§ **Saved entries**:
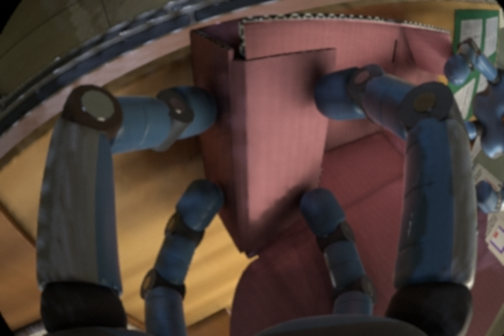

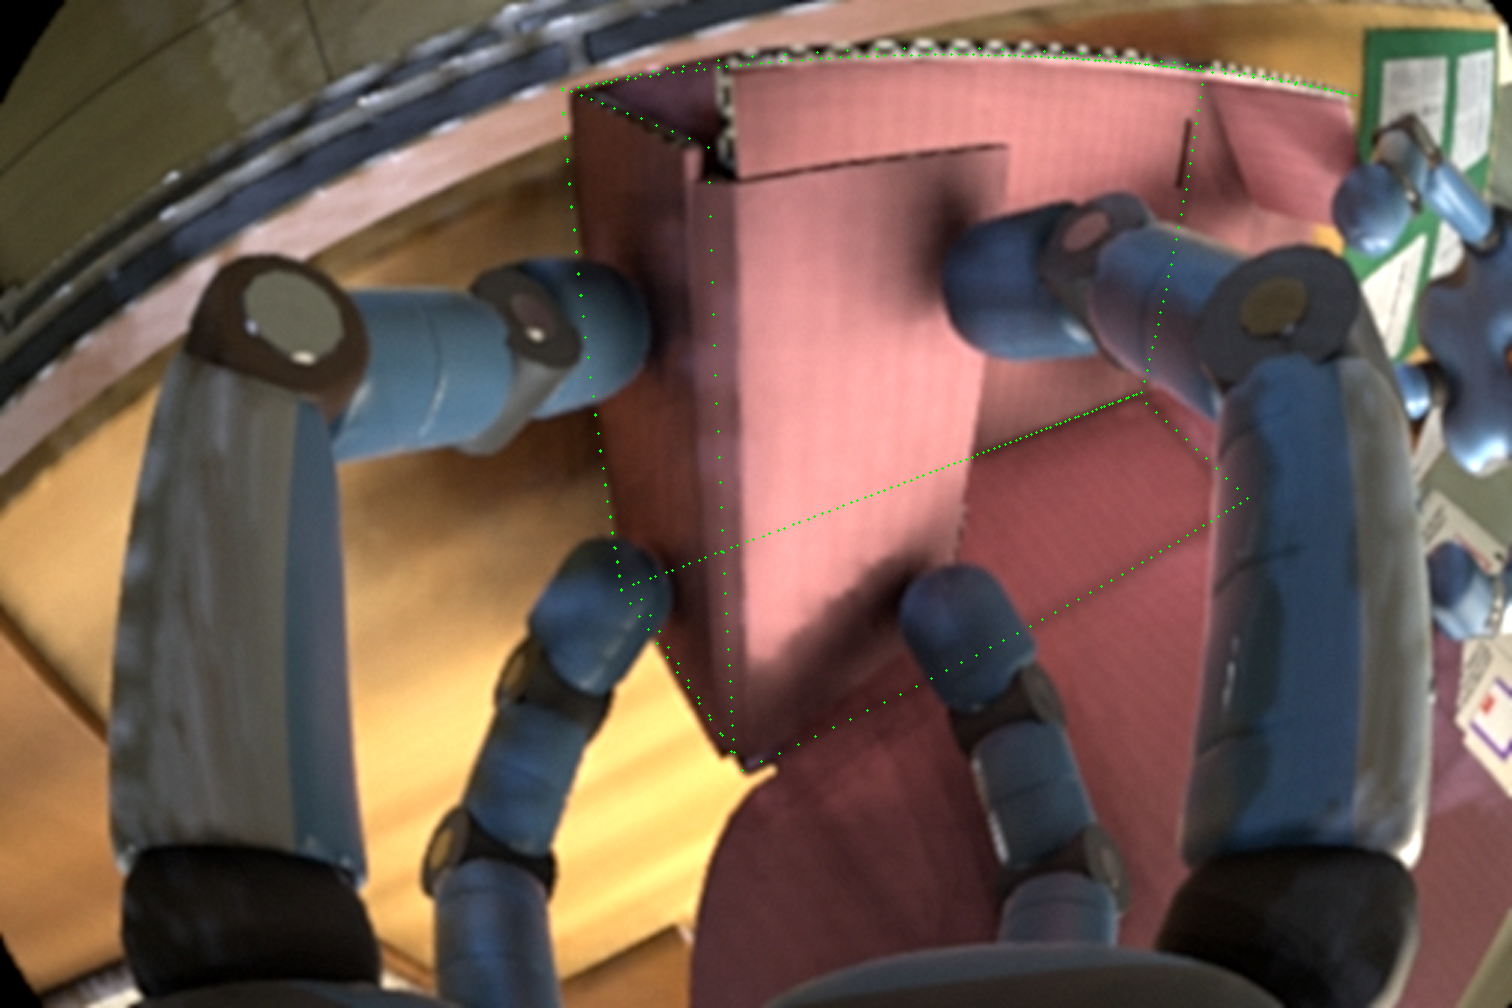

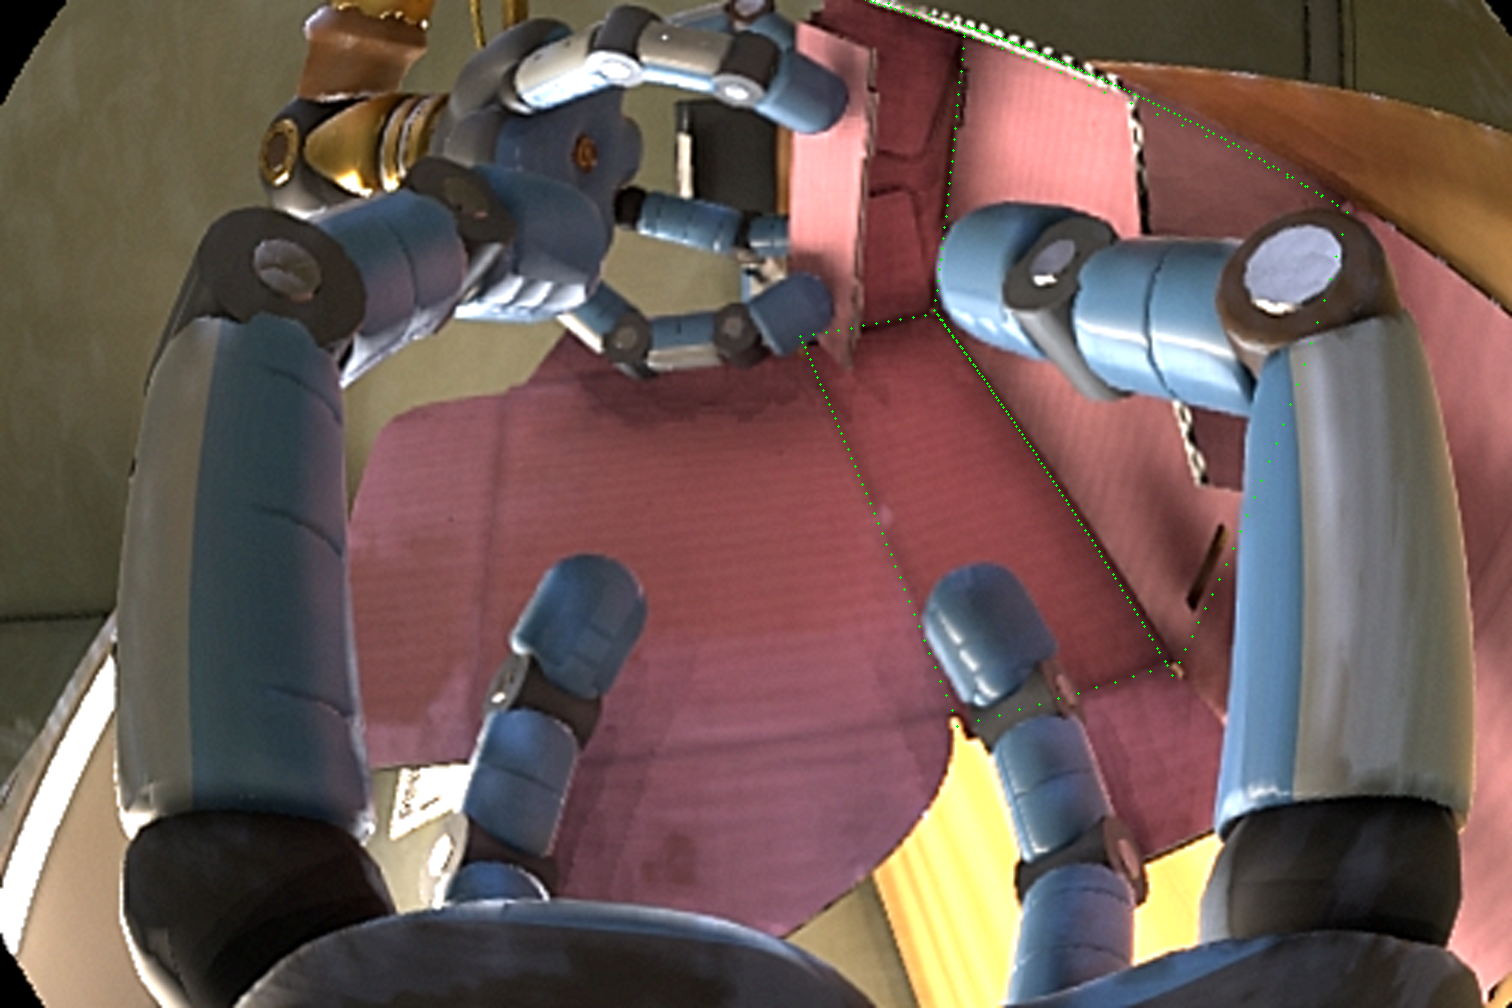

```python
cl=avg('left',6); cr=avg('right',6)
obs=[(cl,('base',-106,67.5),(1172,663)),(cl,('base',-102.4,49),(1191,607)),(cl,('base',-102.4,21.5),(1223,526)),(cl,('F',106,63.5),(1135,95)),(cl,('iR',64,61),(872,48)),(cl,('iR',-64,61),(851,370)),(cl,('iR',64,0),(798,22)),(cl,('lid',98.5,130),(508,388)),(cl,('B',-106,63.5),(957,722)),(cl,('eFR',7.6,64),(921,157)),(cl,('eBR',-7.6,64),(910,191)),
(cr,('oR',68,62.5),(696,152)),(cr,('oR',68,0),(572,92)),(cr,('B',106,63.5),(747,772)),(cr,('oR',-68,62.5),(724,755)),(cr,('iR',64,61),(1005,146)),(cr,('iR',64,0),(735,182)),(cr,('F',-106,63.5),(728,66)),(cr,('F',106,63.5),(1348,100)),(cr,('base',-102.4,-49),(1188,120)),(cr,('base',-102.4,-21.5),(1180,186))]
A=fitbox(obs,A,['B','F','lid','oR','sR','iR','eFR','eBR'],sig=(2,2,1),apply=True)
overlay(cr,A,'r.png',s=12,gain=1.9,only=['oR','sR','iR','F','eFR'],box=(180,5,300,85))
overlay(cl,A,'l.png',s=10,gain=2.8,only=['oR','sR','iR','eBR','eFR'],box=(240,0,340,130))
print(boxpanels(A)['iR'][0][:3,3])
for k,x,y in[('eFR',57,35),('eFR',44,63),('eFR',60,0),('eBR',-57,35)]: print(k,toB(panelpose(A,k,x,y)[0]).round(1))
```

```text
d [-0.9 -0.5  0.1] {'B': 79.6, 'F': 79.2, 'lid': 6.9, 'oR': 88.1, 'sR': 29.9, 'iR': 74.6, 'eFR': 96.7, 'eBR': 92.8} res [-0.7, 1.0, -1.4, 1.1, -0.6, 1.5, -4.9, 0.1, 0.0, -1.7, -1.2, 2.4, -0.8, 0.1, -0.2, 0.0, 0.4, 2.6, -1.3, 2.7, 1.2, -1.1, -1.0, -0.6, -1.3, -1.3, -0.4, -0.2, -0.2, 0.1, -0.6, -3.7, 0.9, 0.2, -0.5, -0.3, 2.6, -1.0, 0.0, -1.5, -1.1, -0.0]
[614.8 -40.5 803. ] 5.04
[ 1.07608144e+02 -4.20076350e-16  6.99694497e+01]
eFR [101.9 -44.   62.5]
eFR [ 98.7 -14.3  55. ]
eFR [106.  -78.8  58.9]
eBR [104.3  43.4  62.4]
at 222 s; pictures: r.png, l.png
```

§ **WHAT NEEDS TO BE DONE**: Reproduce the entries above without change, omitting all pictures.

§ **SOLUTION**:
```python
cl=avg('left',6); cr=avg('right',6)
obs=[(cl,('base',-106,67.5),(1172,663)),(cl,('base',-102.4,49),(1191,607)),(cl,('base',-102.4,21.5),(1223,526)),(cl,('F',106,63.5),(1135,95)),(cl,('iR',64,61),(872,48)),(cl,('iR',-64,61),(851,370)),(cl,('iR',64,0),(798,22)),(cl,('lid',98.5,130),(508,388)),(cl,('B',-106,63.5),(957,722)),(cl,('eFR',7.6,64),(921,157)),(cl,('eBR',-7.6,64),(910,191)),
(cr,('oR',68,62.5),(696,152)),(cr,('oR',68,0),(572,92)),(cr,('B',106,63.5),(747,772)),(cr,('oR',-68,62.5),(724,755)),(cr,('iR',64,61),(1005,146)),(cr,('iR',64,0),(735,182)),(cr,('F',-106,63.5),(728,66)),(cr,('F',106,63.5),(1348,100)),(cr,('base',-102.4,-49),(1188,120)),(cr,('base',-102.4,-21.5),(1180,186))]
A=fitbox(obs,A,['B','F','lid','oR','sR','iR','eFR','eBR'],sig=(2,2,1),apply=True)
overlay(cr,A,'r.png',s=12,gain=1.9,only=['oR','sR','iR','F','eFR'],box=(180,5,300,85))
overlay(cl,A,'l.png',s=10,gain=2.8,only=['oR','sR','iR','eBR','eFR'],box=(240,0,340,130))
print(boxpanels(A)['iR'][0][:3,3])
for k,x,y in[('eFR',57,35),('eFR',44,63),('eFR',60,0),('eBR',-57,35)]: print(k,toB(panelpose(A,k,x,y)[0]).round(1))
```

```text
d [-0.9 -0.5  0.1] {'B': 79.6, 'F': 79.2, 'lid': 6.9, 'oR': 88.1, 'sR': 29.9, 'iR': 74.6, 'eFR': 96.7, 'eBR': 92.8} res [-0.7, 1.0, -1.4, 1.1, -0.6, 1.5, -4.9, 0.1, 0.0, -1.7, -1.2, 2.4, -0.8, 0.1, -0.2, 0.0, 0.4, 2.6, -1.3, 2.7, 1.2, -1.1, -1.0, -0.6, -1.3, -1.3, -0.4, -0.2, -0.2, 0.1, -0.6, -3.7, 0.9, 0.2, -0.5, -0.3, 2.6, -1.0, 0.0, -1.5, -1.1, -0.0]
[614.8 -40.5 803. ] 5.04
[ 1.07608144e+02 -4.20076350e-16  6.99694497e+01]
eFR [101.9 -44.   62.5]
eFR [ 98.7 -14.3  55. ]
eFR [106.  -78.8  58.9]
eBR [104.3  43.4  62.4]
at 222 s; pictures: r.png, l.png
```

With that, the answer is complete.